Having said this it’s almost impossible that all old jobs will disappear. Many of the developments that are nervously anticipated are still years away and many of the things that humans do will remain out of reach for robots and autonomous systems. Humans are far better than machines at abstraction, generalisation and creative thinking. We have vastly better common sense than machines, we’re agile, nimble and energy efficient too. And don’t forget that it’s humans that have rights and vote – and we can revolt too. Humans are also a deeply social species and physical connection is likely to remain important. Many of of our economic needs are also explicitly interpersonal or social.

The bad news is how robots and automated systems interact with human beings depends a great deal upon how much their designers know or care about human beings. In the same way that there’s a fine line between genetics and eugenics, there’s a thin line between technologies that enhance humanity and those that diminish it. Moreover, developments in robotics, information technology, neuro-technology and genetics all have the potential to vastly widen the gaps that already exist in health, intelligence, opportunity and achievement.
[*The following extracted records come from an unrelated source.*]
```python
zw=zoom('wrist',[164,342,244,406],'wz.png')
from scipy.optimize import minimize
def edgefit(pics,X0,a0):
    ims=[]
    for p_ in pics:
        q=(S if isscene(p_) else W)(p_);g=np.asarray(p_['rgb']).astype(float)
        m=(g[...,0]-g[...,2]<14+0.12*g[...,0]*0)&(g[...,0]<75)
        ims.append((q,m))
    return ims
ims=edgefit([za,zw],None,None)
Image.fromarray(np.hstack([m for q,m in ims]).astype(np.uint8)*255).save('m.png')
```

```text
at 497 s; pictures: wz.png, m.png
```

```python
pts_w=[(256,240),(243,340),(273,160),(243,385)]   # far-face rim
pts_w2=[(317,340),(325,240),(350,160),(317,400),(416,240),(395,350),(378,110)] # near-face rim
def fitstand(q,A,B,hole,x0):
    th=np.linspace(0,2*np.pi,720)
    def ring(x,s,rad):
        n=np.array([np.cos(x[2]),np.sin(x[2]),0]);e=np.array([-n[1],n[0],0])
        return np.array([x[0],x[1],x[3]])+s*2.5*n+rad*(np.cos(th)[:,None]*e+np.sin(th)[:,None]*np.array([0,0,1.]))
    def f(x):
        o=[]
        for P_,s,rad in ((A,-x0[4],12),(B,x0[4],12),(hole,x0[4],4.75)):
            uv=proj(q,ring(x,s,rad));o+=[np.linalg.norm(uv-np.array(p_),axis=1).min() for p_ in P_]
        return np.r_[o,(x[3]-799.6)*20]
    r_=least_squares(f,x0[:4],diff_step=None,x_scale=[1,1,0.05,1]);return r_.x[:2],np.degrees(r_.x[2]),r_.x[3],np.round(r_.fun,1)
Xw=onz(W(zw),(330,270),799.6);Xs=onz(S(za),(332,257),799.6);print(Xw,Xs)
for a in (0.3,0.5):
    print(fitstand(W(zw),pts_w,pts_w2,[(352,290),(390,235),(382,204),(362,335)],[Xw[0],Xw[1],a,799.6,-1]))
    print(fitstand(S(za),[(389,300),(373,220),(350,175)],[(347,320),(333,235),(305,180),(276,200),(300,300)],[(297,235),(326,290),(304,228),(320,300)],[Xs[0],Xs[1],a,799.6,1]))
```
The amount of data that spills from these technologies also seriously threatens privacy and freedom of choice. There’s a very real possibility too that one day these technologies will advance to such a point that the owners of the technologies will be able to predict and control almost everything an individual does, thereby reducing humans to mere automatons.

This is unlikely, although an even worse scenario might involve the widespread adoption of mediocre artificial intelligence and predictive systems, which, little by little, become a train wreck of momentous proportions due to a decline in human agency or a crisis in human identity.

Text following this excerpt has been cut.